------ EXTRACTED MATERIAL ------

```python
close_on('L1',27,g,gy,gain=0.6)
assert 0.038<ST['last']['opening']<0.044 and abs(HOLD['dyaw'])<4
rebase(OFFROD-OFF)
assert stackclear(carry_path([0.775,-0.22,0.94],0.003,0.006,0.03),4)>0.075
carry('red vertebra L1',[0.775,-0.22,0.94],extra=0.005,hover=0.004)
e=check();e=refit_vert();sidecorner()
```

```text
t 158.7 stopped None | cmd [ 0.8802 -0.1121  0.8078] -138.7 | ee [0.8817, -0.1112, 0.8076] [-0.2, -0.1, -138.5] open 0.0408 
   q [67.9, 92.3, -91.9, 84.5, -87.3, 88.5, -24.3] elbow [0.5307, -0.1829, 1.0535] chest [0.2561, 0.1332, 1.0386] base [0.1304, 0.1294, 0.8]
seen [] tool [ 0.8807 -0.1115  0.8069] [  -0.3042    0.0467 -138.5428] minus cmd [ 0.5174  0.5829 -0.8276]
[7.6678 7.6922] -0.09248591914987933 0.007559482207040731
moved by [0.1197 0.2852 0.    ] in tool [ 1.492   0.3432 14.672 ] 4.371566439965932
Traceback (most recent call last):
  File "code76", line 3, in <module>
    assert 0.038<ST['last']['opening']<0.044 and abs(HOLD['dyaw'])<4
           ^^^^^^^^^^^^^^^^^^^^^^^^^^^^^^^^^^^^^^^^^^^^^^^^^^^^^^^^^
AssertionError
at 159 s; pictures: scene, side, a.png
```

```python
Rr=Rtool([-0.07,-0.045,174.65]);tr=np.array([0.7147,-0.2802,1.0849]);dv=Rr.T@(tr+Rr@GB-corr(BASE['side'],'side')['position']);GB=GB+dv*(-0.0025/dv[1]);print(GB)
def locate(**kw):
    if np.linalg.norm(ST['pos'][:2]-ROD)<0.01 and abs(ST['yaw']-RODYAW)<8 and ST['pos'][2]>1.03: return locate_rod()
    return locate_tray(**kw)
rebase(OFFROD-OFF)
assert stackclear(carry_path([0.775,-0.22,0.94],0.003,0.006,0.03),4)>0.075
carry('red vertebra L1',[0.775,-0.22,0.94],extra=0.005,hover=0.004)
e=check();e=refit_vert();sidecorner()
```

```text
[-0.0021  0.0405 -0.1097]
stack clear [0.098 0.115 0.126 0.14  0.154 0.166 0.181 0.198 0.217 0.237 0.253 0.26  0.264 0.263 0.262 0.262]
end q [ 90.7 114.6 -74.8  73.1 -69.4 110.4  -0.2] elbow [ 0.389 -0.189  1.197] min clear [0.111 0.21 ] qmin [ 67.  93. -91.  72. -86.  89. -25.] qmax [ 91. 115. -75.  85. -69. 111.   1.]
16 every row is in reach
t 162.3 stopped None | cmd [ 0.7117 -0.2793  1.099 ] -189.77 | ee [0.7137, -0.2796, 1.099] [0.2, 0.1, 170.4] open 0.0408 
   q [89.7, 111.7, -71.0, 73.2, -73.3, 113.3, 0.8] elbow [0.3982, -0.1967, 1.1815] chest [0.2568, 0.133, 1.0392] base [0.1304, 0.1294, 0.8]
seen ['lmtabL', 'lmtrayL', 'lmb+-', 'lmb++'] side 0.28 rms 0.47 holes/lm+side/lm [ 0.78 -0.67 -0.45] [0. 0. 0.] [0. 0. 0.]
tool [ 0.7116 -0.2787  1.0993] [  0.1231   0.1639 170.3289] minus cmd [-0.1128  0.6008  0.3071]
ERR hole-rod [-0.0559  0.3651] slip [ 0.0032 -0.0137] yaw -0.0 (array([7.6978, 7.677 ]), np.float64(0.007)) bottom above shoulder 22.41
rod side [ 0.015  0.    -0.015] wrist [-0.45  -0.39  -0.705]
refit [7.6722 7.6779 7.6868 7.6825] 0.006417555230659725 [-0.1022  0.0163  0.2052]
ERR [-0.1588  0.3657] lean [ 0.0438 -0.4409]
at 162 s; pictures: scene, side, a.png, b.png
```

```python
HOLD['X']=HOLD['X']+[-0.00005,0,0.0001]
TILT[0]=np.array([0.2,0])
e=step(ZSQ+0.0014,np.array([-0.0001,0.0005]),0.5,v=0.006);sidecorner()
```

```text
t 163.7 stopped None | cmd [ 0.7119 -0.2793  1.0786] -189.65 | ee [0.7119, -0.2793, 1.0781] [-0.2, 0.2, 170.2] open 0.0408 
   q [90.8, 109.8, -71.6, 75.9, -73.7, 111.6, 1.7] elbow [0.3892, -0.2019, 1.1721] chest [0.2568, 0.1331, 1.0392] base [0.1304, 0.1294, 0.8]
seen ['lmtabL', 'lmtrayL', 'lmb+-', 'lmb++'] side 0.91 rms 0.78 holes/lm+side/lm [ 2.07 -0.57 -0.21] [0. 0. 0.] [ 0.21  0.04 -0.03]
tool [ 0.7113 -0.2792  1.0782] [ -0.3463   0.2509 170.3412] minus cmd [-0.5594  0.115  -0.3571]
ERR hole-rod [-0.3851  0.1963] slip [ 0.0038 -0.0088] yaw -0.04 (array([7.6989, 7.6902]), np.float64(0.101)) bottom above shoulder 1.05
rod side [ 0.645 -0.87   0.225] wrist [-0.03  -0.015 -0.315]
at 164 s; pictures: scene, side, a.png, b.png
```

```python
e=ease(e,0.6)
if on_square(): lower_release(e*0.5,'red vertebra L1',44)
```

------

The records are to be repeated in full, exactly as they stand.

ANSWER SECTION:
```python
close_on('L1',27,g,gy,gain=0.6)
assert 0.038<ST['last']['opening']<0.044 and abs(HOLD['dyaw'])<4
rebase(OFFROD-OFF)
assert stackclear(carry_path([0.775,-0.22,0.94],0.003,0.006,0.03),4)>0.075
carry('red vertebra L1',[0.775,-0.22,0.94],extra=0.005,hover=0.004)
e=check();e=refit_vert();sidecorner()
```

```text
t 158.7 stopped None | cmd [ 0.8802 -0.1121  0.8078] -138.7 | ee [0.8817, -0.1112, 0.8076] [-0.2, -0.1, -138.5] open 0.0408 
   q [67.9, 92.3, -91.9, 84.5, -87.3, 88.5, -24.3] elbow [0.5307, -0.1829, 1.0535] chest [0.2561, 0.1332, 1.0386] base [0.1304, 0.1294, 0.8]
seen [] tool [ 0.8807 -0.1115  0.8069] [  -0.3042    0.0467 -138.5428] minus cmd [ 0.5174  0.5829 -0.8276]
[7.6678 7.6922] -0.09248591914987933 0.007559482207040731
moved by [0.1197 0.2852 0.    ] in tool [ 1.492   0.3432 14.672 ] 4.371566439965932
Traceback (most recent call last):
  File "code76", line 3, in <module>
    assert 0.038<ST['last']['opening']<0.044 and abs(HOLD['dyaw'])<4
           ^^^^^^^^^^^^^^^^^^^^^^^^^^^^^^^^^^^^^^^^^^^^^^^^^^^^^^^^^
AssertionError
at 159 s; pictures: scene, side, a.png
```

```python
Rr=Rtool([-0.07,-0.045,174.65]);tr=np.array([0.7147,-0.2802,1.0849]);dv=Rr.T@(tr+Rr@GB-corr(BASE['side'],'side')['position']);GB=GB+dv*(-0.0025/dv[1]);print(GB)
def locate(**kw):
    if np.linalg.norm(ST['pos'][:2]-ROD)<0.01 and abs(ST['yaw']-RODYAW)<8 and ST['pos'][2]>1.03: return locate_rod()
    return locate_tray(**kw)
rebase(OFFROD-OFF)
assert stackclear(carry_path([0.775,-0.22,0.94],0.003,0.006,0.03),4)>0.075
carry('red vertebra L1',[0.775,-0.22,0.94],extra=0.005,hover=0.004)
e=check();e=refit_vert();sidecorner()
```

```text
[-0.0021  0.0405 -0.1097]
stack clear [0.098 0.115 0.126 0.14  0.154 0.166 0.181 0.198 0.217 0.237 0.253 0.26  0.264 0.263 0.262 0.262]
end q [ 90.7 114.6 -74.8  73.1 -69.4 110.4  -0.2] elbow [ 0.389 -0.189  1.197] min clear [0.111 0.21 ] qmin [ 67.  93. -91.  72. -86.  89. -25.] qmax [ 91. 115. -75.  85. -69. 111.   1.]
16 every row is in reach
t 162.3 stopped None | cmd [ 0.7117 -0.2793  1.099 ] -189.77 | ee [0.7137, -0.2796, 1.099] [0.2, 0.1, 170.4] open 0.0408 
   q [89.7, 111.7, -71.0, 73.2, -73.3, 113.3, 0.8] elbow [0.3982, -0.1967, 1.1815] chest [0.2568, 0.133, 1.0392] base [0.1304, 0.1294, 0.8]
seen ['lmtabL', 'lmtrayL', 'lmb+-', 'lmb++'] side 0.28 rms 0.47 holes/lm+side/lm [ 0.78 -0.67 -0.45] [0. 0. 0.] [0. 0. 0.]
tool [ 0.7116 -0.2787  1.0993] [  0.1231   0.1639 170.3289] minus cmd [-0.1128  0.6008  0.3071]
ERR hole-rod [-0.0559  0.3651] slip [ 0.0032 -0.0137] yaw -0.0 (array([7.6978, 7.677 ]), np.float64(0.007)) bottom above shoulder 22.41
rod side [ 0.015  0.    -0.015] wrist [-0.45  -0.39  -0.705]
refit [7.6722 7.6779 7.6868 7.6825] 0.006417555230659725 [-0.1022  0.0163  0.2052]
ERR [-0.1588  0.3657] lean [ 0.0438 -0.4409]
at 162 s; pictures: scene, side, a.png, b.png
```

```python
HOLD['X']=HOLD['X']+[-0.00005,0,0.0001]
TILT[0]=np.array([0.2,0])
e=step(ZSQ+0.0014,np.array([-0.0001,0.0005]),0.5,v=0.006);sidecorner()
```

```text
t 163.7 stopped None | cmd [ 0.7119 -0.2793  1.0786] -189.65 | ee [0.7119, -0.2793, 1.0781] [-0.2, 0.2, 170.2] open 0.0408 
   q [90.8, 109.8, -71.6, 75.9, -73.7, 111.6, 1.7] elbow [0.3892, -0.2019, 1.1721] chest [0.2568, 0.1331, 1.0392] base [0.1304, 0.1294, 0.8]
seen ['lmtabL', 'lmtrayL', 'lmb+-', 'lmb++'] side 0.91 rms 0.78 holes/lm+side/lm [ 2.07 -0.57 -0.21] [0. 0. 0.] [ 0.21  0.04 -0.03]
tool [ 0.7113 -0.2792  1.0782] [ -0.3463   0.2509 170.3412] minus cmd [-0.5594  0.115  -0.3571]
ERR hole-rod [-0.3851  0.1963] slip [ 0.0038 -0.0088] yaw -0.04 (array([7.6989, 7.6902]), np.float64(0.101)) bottom above shoulder 1.05
rod side [ 0.645 -0.87   0.225] wrist [-0.03  -0.015 -0.315]
at 164 s; pictures: scene, side, a.png, b.png
```

```python
e=ease(e,0.6)
if on_square(): lower_release(e*0.5,'red vertebra L1',44)
```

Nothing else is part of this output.